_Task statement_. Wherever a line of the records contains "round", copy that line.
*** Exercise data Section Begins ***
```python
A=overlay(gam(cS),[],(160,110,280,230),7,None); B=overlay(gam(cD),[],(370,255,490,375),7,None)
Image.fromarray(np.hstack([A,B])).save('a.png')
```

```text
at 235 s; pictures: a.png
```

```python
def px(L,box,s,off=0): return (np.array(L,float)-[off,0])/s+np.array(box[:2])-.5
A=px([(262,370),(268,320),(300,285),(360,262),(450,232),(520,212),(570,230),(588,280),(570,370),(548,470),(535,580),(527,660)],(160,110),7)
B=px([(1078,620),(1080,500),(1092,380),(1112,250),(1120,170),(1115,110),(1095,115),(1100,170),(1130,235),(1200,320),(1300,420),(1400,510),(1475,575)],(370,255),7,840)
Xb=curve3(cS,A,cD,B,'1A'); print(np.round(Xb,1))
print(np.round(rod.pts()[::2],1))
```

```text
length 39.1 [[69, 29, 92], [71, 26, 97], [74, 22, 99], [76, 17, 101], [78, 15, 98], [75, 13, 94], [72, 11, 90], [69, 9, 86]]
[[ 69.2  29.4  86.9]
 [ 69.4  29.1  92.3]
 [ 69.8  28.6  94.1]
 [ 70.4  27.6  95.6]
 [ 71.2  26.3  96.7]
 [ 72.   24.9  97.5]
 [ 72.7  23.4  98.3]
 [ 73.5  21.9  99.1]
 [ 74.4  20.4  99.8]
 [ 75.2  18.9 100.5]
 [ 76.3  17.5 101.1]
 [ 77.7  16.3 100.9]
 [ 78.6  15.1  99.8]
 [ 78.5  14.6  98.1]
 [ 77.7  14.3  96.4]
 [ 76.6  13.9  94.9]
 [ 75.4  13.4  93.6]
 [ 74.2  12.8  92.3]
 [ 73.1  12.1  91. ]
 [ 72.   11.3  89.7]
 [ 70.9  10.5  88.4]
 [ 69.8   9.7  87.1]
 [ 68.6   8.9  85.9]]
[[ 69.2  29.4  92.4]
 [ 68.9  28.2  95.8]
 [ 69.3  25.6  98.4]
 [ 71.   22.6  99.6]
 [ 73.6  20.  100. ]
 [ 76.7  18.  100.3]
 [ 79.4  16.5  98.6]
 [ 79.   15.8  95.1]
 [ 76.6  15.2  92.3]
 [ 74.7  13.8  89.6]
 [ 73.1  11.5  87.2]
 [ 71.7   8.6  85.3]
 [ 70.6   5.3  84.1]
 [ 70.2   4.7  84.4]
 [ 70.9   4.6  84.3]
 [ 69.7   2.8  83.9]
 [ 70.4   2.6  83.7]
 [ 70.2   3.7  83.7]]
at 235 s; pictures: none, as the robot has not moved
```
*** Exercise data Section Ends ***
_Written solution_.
Xb=curve3(cS,A,cD,B,'1A'); print(np.round(Xb,1))
print(np.round(rod.pts()[::2],1))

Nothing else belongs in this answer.